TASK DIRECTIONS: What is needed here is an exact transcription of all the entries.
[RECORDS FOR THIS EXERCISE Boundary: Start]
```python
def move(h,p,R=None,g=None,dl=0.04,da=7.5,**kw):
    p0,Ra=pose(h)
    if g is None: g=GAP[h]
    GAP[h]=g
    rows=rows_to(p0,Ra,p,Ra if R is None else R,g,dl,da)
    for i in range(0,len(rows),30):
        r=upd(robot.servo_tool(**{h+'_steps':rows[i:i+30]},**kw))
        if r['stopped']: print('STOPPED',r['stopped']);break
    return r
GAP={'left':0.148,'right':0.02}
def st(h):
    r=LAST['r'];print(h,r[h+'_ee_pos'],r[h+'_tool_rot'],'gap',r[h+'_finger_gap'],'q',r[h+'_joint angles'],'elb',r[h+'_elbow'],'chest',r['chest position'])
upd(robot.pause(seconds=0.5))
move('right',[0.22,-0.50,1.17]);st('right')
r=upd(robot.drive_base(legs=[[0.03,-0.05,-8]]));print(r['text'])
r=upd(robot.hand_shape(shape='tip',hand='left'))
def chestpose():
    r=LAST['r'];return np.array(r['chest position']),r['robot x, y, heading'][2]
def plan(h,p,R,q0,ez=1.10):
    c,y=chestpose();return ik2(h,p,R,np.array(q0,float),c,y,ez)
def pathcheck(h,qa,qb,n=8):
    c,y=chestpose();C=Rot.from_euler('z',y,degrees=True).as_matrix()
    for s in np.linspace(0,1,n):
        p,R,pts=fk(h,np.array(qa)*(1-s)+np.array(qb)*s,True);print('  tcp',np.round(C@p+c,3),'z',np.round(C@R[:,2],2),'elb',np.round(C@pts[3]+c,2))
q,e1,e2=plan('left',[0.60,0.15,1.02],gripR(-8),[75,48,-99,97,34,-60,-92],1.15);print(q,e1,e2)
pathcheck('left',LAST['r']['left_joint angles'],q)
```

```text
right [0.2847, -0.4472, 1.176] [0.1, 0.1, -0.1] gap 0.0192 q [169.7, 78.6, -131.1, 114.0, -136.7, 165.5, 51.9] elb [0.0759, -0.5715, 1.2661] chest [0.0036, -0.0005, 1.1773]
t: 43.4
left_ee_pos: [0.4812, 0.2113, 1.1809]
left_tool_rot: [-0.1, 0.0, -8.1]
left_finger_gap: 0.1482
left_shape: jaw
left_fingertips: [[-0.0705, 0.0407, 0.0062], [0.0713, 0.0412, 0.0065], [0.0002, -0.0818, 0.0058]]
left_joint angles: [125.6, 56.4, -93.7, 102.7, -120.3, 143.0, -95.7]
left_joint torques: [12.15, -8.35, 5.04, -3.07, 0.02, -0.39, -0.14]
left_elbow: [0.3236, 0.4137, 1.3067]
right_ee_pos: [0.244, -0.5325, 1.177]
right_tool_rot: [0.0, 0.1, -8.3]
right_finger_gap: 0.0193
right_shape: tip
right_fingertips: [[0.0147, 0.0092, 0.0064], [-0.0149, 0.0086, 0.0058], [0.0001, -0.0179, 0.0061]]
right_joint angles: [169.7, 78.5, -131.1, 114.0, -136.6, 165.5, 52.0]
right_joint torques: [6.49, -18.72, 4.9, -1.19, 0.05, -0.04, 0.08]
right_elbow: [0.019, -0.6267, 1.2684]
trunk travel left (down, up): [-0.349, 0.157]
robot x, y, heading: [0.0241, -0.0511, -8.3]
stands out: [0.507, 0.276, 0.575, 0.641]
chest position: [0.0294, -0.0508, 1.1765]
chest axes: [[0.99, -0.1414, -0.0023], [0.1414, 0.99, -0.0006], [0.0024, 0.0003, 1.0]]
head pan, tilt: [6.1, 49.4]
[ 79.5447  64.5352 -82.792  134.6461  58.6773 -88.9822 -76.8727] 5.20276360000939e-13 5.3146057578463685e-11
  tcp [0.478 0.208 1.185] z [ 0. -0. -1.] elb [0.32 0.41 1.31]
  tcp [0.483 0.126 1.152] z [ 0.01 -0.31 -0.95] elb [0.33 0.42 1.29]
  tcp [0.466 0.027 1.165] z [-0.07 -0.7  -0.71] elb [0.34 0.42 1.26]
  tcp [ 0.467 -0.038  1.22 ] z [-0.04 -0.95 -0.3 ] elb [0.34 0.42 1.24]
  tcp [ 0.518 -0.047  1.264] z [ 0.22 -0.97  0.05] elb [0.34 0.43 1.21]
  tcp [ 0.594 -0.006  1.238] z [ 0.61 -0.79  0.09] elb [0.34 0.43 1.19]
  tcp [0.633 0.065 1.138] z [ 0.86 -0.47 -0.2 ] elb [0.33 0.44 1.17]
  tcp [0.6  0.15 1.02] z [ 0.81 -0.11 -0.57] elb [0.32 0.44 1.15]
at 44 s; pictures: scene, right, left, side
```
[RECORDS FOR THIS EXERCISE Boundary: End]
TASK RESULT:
```python
def move(h,p,R=None,g=None,dl=0.04,da=7.5,**kw):
    p0,Ra=pose(h)
    if g is None: g=GAP[h]
    GAP[h]=g
    rows=rows_to(p0,Ra,p,Ra if R is None else R,g,dl,da)
    for i in range(0,len(rows),30):
        r=upd(robot.servo_tool(**{h+'_steps':rows[i:i+30]},**kw))
        if r['stopped']: print('STOPPED',r['stopped']);break
    return r
GAP={'left':0.148,'right':0.02}
def st(h):
    r=LAST['r'];print(h,r[h+'_ee_pos'],r[h+'_tool_rot'],'gap',r[h+'_finger_gap'],'q',r[h+'_joint angles'],'elb',r[h+'_elbow'],'chest',r['chest position'])
upd(robot.pause(seconds=0.5))
move('right',[0.22,-0.50,1.17]);st('right')
r=upd(robot.drive_base(legs=[[0.03,-0.05,-8]]));print(r['text'])
r=upd(robot.hand_shape(shape='tip',hand='left'))
def chestpose():
    r=LAST['r'];return np.array(r['chest position']),r['robot x, y, heading'][2]
def plan(h,p,R,q0,ez=1.10):
    c,y=chestpose();return ik2(h,p,R,np.array(q0,float),c,y,ez)
def pathcheck(h,qa,qb,n=8):
    c,y=chestpose();C=Rot.from_euler('z',y,degrees=True).as_matrix()
    for s in np.linspace(0,1,n):
        p,R,pts=fk(h,np.array(qa)*(1-s)+np.array(qb)*s,True);print('  tcp',np.round(C@p+c,3),'z',np.round(C@R[:,2],2),'elb',np.round(C@pts[3]+c,2))
q,e1,e2=plan('left',[0.60,0.15,1.02],gripR(-8),[75,48,-99,97,34,-60,-92],1.15);print(q,e1,e2)
pathcheck('left',LAST['r']['left_joint angles'],q)
```

```text
right [0.2847, -0.4472, 1.176] [0.1, 0.1, -0.1] gap 0.0192 q [169.7, 78.6, -131.1, 114.0, -136.7, 165.5, 51.9] elb [0.0759, -0.5715, 1.2661] chest [0.0036, -0.0005, 1.1773]
t: 43.4
left_ee_pos: [0.4812, 0.2113, 1.1809]
left_tool_rot: [-0.1, 0.0, -8.1]
left_finger_gap: 0.1482
left_shape: jaw
left_fingertips: [[-0.0705, 0.0407, 0.0062], [0.0713, 0.0412, 0.0065], [0.0002, -0.0818, 0.0058]]
left_joint angles: [125.6, 56.4, -93.7, 102.7, -120.3, 143.0, -95.7]
left_joint torques: [12.15, -8.35, 5.04, -3.07, 0.02, -0.39, -0.14]
left_elbow: [0.3236, 0.4137, 1.3067]
right_ee_pos: [0.244, -0.5325, 1.177]
right_tool_rot: [0.0, 0.1, -8.3]
right_finger_gap: 0.0193
right_shape: tip
right_fingertips: [[0.0147, 0.0092, 0.0064], [-0.0149, 0.0086, 0.0058], [0.0001, -0.0179, 0.0061]]
right_joint angles: [169.7, 78.5, -131.1, 114.0, -136.6, 165.5, 52.0]
right_joint torques: [6.49, -18.72, 4.9, -1.19, 0.05, -0.04, 0.08]
right_elbow: [0.019, -0.6267, 1.2684]
trunk travel left (down, up): [-0.349, 0.157]
robot x, y, heading: [0.0241, -0.0511, -8.3]
stands out: [0.507, 0.276, 0.575, 0.641]
chest position: [0.0294, -0.0508, 1.1765]
chest axes: [[0.99, -0.1414, -0.0023], [0.1414, 0.99, -0.0006], [0.0024, 0.0003, 1.0]]
head pan, tilt: [6.1, 49.4]
[ 79.5447  64.5352 -82.792  134.6461  58.6773 -88.9822 -76.8727] 5.20276360000939e-13 5.3146057578463685e-11
  tcp [0.478 0.208 1.185] z [ 0. -0. -1.] elb [0.32 0.41 1.31]
  tcp [0.483 0.126 1.152] z [ 0.01 -0.31 -0.95] elb [0.33 0.42 1.29]
  tcp [0.466 0.027 1.165] z [-0.07 -0.7  -0.71] elb [0.34 0.42 1.26]
  tcp [ 0.467 -0.038  1.22 ] z [-0.04 -0.95 -0.3 ] elb [0.34 0.42 1.24]
  tcp [ 0.518 -0.047  1.264] z [ 0.22 -0.97  0.05] elb [0.34 0.43 1.21]
  tcp [ 0.594 -0.006  1.238] z [ 0.61 -0.79  0.09] elb [0.34 0.43 1.19]
  tcp [0.633 0.065 1.138] z [ 0.86 -0.47 -0.2 ] elb [0.33 0.44 1.17]
  tcp [0.6  0.15 1.02] z [ 0.81 -0.11 -0.57] elb [0.32 0.44 1.15]
at 44 s; pictures: scene, right, left, side
```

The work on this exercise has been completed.